Pensó que Forbes descendía, en cierta forma, de los perdedores de la historia. Pero en la historia nadie ganaba ni perdía para siempre. Ella deparaba sorpresas. Forbes había hecho lo correcto: retirarse a tiempo. Aquello distinguía a los boxeadores razonables de los irresponsables. Recordó el epitafio en la tumba de Joe Louis, que tanto gustaba a su padre: «Con lo que tuve, hice lo mejor que pude». Buen epitafio, se dijo. Tal vez debía instalarlo en el nicho del viejo para arrancarle una sonrisa del cielo.
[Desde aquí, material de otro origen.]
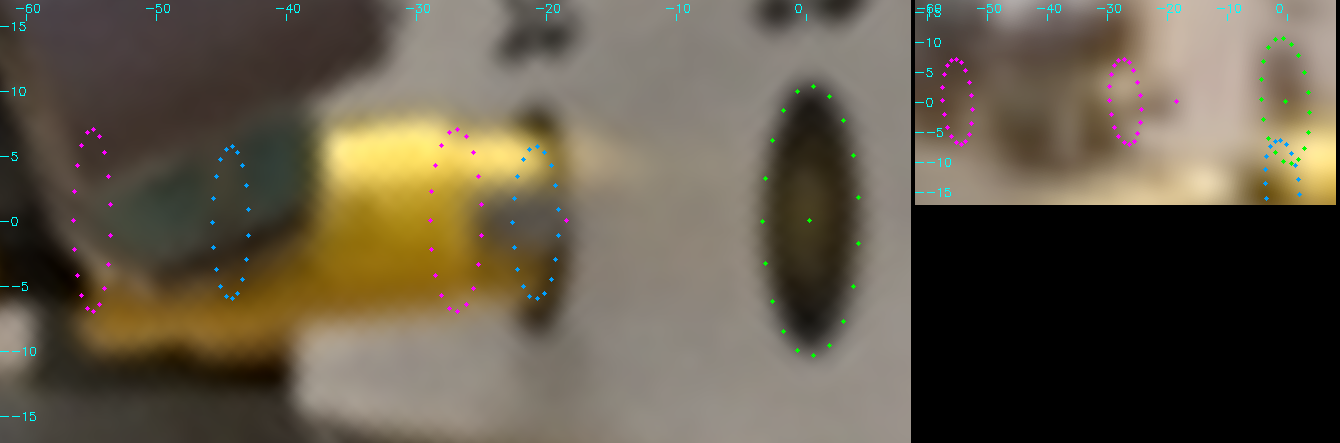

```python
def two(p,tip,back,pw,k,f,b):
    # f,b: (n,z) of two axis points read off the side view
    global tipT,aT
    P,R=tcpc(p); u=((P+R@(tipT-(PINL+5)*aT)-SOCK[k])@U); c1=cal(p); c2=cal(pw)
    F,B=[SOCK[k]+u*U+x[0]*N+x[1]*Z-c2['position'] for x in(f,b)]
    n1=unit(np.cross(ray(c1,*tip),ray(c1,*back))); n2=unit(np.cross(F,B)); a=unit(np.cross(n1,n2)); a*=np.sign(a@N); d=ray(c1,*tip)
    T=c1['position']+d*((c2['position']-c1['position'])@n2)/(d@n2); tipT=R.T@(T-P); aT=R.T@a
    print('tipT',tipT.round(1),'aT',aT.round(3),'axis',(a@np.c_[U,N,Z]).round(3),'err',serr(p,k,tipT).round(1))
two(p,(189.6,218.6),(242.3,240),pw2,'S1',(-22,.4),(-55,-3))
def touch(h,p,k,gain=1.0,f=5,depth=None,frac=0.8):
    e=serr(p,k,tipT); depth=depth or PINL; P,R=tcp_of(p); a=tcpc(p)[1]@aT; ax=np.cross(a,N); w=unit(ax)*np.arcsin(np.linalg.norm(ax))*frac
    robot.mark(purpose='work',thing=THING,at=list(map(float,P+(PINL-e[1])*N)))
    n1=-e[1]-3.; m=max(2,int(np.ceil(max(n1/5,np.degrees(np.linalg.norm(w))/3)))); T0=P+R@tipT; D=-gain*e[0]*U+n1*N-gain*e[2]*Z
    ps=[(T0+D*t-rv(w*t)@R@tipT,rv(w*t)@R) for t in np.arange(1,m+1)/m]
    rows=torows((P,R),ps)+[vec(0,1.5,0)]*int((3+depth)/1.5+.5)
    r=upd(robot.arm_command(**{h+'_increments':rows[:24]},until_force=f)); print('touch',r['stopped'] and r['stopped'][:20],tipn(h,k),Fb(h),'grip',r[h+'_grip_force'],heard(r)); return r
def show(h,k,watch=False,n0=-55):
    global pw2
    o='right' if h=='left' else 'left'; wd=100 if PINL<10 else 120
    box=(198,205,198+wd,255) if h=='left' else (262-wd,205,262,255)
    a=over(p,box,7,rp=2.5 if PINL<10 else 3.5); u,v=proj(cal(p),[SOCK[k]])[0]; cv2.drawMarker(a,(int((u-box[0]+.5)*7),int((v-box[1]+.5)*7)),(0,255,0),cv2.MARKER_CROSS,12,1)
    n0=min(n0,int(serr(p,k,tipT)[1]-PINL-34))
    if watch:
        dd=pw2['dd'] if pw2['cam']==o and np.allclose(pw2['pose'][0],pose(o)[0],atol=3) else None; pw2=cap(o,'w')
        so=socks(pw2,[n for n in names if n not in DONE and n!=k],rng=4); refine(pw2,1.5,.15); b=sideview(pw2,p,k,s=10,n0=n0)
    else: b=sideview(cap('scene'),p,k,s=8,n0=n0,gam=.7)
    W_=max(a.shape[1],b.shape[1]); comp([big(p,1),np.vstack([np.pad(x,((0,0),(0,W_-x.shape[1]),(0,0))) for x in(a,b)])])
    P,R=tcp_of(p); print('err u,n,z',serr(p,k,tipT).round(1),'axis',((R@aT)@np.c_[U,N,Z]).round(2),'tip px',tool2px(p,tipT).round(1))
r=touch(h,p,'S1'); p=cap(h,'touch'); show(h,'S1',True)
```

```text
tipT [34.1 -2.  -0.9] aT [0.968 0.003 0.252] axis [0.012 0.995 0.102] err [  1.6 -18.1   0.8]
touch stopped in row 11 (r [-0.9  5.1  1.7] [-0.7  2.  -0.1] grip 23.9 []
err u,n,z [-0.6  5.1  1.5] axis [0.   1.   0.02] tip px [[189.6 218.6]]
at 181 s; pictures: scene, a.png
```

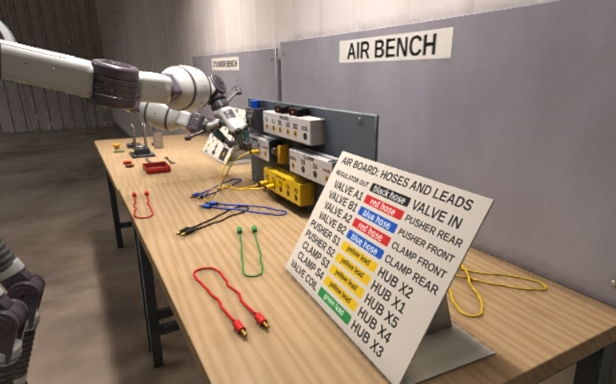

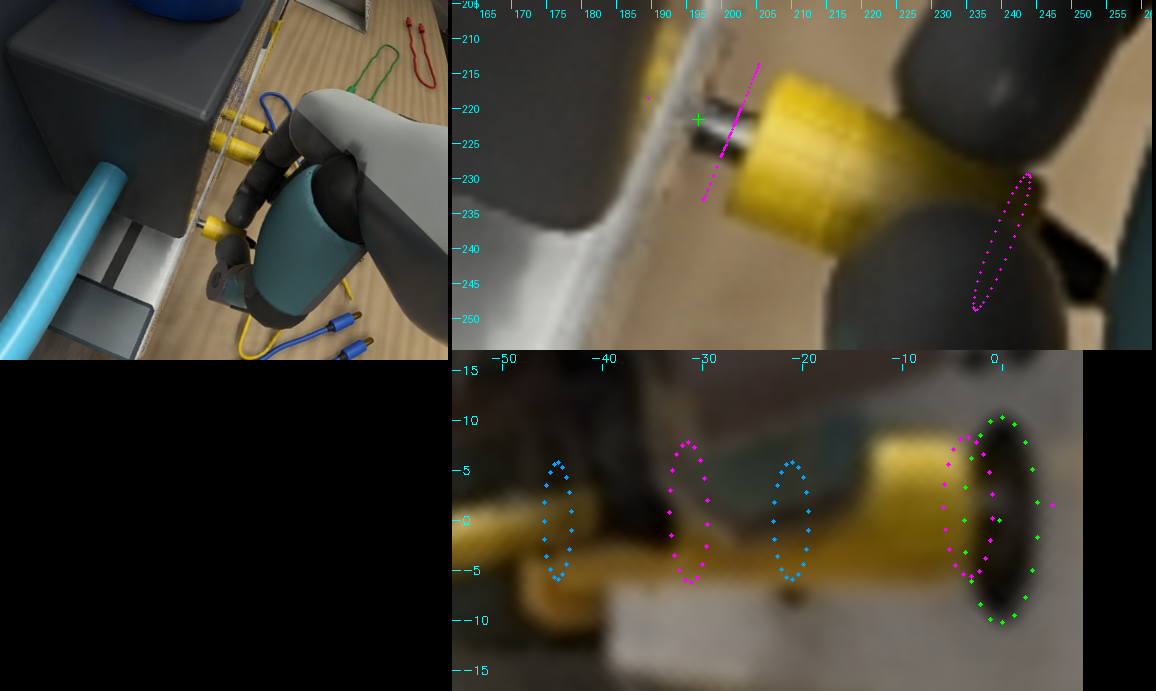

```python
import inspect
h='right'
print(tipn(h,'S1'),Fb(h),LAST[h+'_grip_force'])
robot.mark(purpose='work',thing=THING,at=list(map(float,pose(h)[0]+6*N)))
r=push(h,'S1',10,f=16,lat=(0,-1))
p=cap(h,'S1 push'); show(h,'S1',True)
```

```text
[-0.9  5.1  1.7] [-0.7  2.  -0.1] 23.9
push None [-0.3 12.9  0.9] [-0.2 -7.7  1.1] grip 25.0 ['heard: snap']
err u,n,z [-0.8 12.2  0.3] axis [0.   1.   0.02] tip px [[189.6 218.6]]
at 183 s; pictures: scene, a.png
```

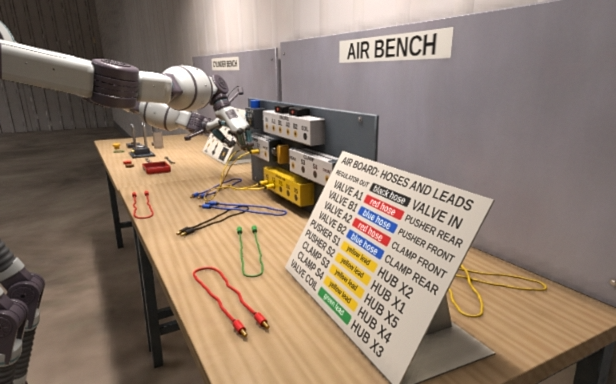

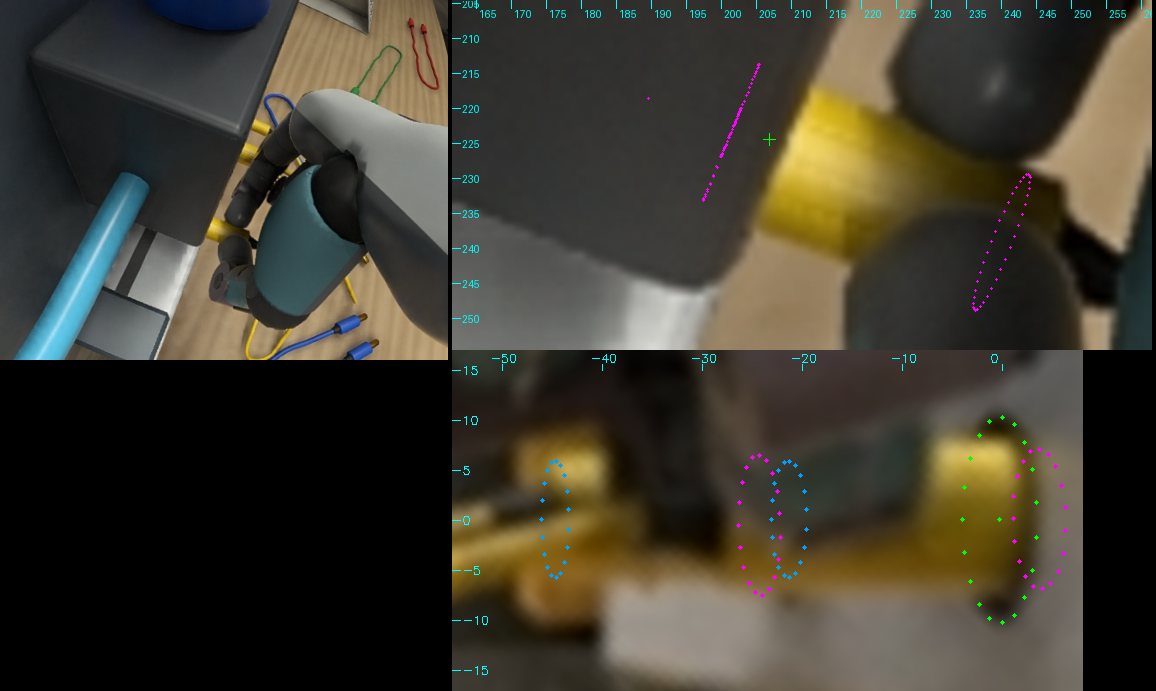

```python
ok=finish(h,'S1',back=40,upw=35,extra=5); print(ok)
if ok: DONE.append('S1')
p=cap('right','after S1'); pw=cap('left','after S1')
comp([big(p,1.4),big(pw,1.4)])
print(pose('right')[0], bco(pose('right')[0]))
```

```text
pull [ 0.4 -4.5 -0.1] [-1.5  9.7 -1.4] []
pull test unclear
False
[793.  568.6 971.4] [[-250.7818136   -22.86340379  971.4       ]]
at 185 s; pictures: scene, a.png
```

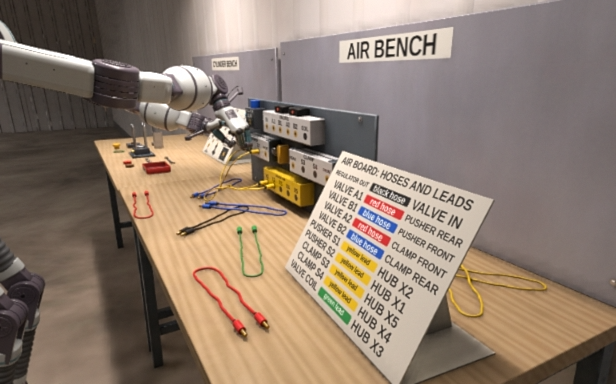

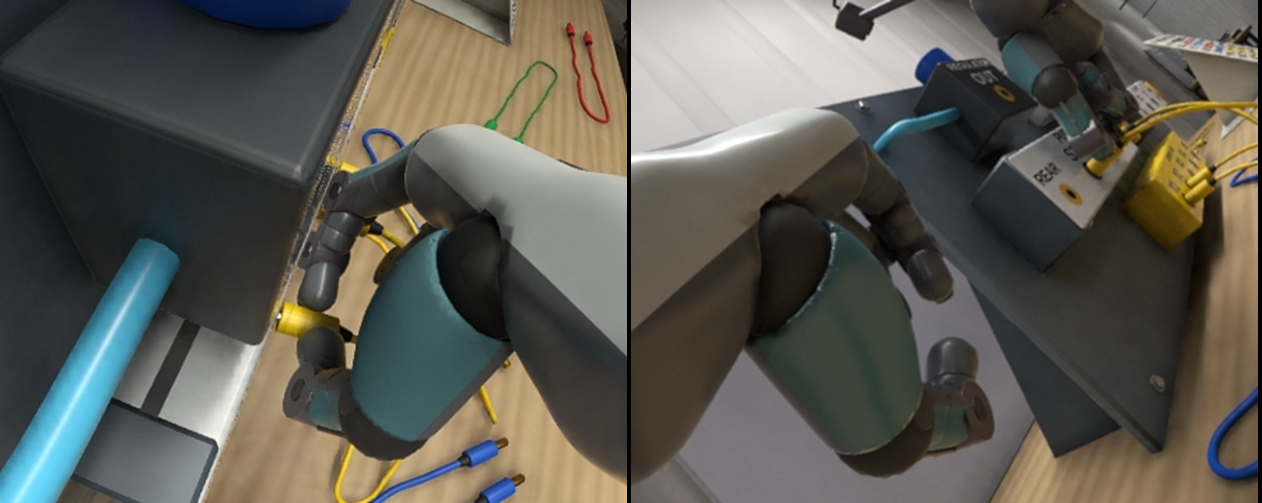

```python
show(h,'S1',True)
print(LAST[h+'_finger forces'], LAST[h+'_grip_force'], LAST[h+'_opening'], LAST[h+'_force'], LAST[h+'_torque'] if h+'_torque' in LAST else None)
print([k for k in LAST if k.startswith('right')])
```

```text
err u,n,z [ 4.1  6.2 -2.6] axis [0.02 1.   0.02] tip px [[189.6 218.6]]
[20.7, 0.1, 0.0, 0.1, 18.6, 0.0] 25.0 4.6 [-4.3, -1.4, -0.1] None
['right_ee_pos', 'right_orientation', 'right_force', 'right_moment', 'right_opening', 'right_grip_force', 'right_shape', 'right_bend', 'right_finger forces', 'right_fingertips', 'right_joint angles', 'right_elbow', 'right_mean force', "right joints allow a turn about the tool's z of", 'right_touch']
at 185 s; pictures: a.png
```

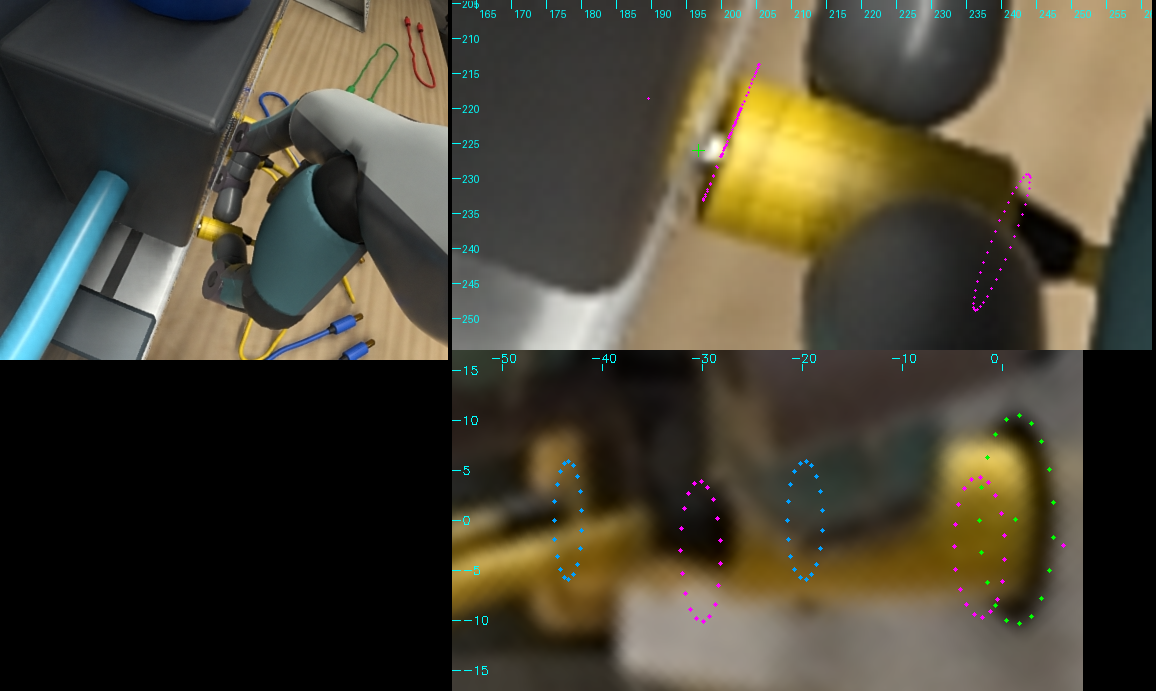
A Joe Louis le asistía la razón. De eso se trata la vida, pensó, de bailotear en el ring esquivando golpes, de danzar con la guardia en alto, lanzando jabs, esquivando, haciendo fintas, manteniendo a distancia al adversario. Solo a veces no había más remedio que imitar a Muhammad Ali y propinar el uppercut demoledor.

—Dime una cosa —dijo pasando a tutearla—. ¿Cómo me ubicaste?

—Ya te lo dije, en la MLA se hablaba de ti —afirmó mirándolo seria a los ojos—. No es usual que un policía meta su nariz en la conferencia para investigar un asesinato.

—Pero ¿quién te dio mis datos?

Soledad se pasó la servilleta por los labios y colocó las manos sobre el mantel. Luego agregó:

—Me pidieron discreción.

—Necesito saberlo. Hay dos muertos de por medio. Tengo que saber qué terreno piso.

Ella soltó un suspiro con la vista baja y dijo:

—Fue el profesor Hugh Malpica. Él me dio tu número. Me aseguró que estarías encantado de conocer a una exasistente del profesor Pembroke. Estás encantado, ¿verdad?